Delving into Uganda’s Wildlife Havens

Uganda is renowned for tracking and viewing both the rare Mountain Gorilla and Chimpanzees. These experiences are epic and important to Uganda’s tourism economy. However, beyond the thick forests of Southwest Uganda and its famous primate excursions, there are parks equally worthy of exploration, both for bird and wildlife viewing and for spectacular natural beauty.

I was fortunate to join clients recently on a safari to Murchison Falls and Queen Elizabeth National Parks and to continue afterwards on my own to check out the remote Kidepo National Park in northeastern Uganda.

Murchison Falls
Our small group left Entebbe after a refreshing night at the Protea Entebbe Hotel. Our overland journey (about 5-6 hours, flights are also available) took us north to Murchison Falls National Park. Created in 1926 to protect the grasslands surrounding the Nile River and most known for the Falls themselves, Murchison offers guests a wide variety of activities and game viewing options.
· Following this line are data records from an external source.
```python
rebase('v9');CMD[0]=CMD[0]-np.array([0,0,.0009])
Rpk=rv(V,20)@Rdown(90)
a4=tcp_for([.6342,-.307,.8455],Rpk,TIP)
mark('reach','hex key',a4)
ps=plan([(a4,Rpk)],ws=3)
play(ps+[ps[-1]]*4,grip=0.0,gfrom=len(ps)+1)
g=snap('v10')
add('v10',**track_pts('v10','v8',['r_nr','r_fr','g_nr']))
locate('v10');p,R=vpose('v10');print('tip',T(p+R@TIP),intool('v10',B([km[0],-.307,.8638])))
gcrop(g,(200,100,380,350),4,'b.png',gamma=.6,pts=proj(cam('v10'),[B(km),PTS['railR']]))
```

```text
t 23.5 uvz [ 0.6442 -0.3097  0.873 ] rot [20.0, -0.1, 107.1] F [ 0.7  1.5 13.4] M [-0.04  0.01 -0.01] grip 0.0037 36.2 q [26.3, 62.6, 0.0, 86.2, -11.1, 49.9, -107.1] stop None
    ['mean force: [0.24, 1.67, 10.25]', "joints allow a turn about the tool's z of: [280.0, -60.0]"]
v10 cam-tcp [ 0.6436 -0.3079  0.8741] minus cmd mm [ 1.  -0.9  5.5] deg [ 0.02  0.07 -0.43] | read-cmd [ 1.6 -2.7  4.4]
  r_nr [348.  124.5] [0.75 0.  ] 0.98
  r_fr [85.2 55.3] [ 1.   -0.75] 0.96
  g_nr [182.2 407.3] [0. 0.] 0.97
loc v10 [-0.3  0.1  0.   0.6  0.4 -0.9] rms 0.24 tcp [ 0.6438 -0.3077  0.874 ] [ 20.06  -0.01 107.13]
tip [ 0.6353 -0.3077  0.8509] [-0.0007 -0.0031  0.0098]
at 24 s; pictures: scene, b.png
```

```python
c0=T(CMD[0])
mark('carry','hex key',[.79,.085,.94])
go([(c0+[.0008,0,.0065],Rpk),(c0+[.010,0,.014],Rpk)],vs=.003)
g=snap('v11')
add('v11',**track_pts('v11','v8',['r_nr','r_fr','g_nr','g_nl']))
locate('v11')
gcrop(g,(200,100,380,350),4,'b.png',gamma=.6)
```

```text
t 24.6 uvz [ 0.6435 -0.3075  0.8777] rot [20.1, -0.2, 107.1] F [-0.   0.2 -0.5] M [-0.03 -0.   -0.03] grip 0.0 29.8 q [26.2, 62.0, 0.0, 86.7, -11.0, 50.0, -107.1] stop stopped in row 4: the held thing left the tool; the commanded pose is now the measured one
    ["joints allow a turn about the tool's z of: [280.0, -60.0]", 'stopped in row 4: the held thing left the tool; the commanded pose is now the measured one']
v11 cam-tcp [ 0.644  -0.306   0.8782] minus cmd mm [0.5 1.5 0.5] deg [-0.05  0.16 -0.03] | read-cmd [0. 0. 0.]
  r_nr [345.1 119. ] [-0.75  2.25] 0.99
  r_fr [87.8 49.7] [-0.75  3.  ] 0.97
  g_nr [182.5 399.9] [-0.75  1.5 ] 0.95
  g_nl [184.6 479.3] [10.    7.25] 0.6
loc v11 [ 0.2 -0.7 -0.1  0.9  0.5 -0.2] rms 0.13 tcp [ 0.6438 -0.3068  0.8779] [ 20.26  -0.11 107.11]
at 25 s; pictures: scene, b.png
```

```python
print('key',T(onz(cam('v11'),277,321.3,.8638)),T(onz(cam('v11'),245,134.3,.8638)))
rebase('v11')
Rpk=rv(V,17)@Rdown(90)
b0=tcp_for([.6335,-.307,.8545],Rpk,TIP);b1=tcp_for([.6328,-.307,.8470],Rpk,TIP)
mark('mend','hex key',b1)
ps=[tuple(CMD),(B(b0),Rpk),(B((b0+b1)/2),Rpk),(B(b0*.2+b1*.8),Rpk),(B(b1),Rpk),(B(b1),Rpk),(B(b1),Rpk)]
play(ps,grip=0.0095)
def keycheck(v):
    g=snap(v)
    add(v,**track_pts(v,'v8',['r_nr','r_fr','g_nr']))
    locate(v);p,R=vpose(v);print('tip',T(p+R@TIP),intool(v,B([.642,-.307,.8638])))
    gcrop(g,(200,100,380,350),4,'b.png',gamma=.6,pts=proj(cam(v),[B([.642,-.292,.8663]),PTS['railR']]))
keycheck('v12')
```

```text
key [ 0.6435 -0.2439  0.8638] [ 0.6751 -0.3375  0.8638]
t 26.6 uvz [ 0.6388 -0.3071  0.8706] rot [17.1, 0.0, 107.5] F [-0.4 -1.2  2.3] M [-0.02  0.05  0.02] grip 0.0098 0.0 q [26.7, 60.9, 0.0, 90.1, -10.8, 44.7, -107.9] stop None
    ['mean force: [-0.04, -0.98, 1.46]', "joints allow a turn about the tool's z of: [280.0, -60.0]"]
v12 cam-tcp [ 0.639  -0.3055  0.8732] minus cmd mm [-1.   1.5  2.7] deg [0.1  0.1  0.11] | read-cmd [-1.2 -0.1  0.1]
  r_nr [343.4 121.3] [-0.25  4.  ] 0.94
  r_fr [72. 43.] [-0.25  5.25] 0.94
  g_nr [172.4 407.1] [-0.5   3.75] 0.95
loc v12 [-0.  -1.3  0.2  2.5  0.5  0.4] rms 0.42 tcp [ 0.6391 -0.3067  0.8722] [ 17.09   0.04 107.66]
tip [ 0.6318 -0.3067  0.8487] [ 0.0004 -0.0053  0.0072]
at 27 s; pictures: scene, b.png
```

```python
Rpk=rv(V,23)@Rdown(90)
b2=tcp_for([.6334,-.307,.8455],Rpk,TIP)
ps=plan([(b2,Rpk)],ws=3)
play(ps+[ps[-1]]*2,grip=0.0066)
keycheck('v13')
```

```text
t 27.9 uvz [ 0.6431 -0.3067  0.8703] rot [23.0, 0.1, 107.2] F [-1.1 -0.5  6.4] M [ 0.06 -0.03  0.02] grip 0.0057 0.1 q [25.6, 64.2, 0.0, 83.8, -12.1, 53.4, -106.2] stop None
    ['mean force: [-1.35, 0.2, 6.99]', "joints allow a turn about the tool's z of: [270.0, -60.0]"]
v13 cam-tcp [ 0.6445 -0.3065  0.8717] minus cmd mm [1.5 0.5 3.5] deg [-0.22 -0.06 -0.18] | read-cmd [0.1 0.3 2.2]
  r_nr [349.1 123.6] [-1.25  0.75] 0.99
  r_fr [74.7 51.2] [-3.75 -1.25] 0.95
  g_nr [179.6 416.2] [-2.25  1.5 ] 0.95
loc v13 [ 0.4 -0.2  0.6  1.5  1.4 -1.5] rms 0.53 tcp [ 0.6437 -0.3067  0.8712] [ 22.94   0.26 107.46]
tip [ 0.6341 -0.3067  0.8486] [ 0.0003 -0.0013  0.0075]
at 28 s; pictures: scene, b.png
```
Of course, the highlight is witnessing the Nile River blast through a narrow gorge and cascade into a placid river below. Guests can marvel and take photos from the top or the bottom of the falls. The boat cruise to the base of the Falls guarantees you’ll get wet from spray, but it offers a spectacular perspective on the thundering waterfall.

The area is a birder’s paradise, with Bee Eaters nesting in cliffs along the waterway and opportunities to see the rare Shoebill Stork. Nearby game viewing includes huge numbers of hippos, crocodiles, buffalo, herds of antelope and much more! We all very much enjoyed the Delta Point where where the Victoria Nile passes through the northern tip of Lake Albert to become the Albert Nile. The cruise ends at the Lake Albert community where guests glimpse local lifestyles and hard working fishing villages.

Murchison Falls offers the best of traditional game viewing in Uganda. Visitors to the park are likely to encounter lion, giraffe, large elephant herds, and plentiful plains game when on game drives by vehicle.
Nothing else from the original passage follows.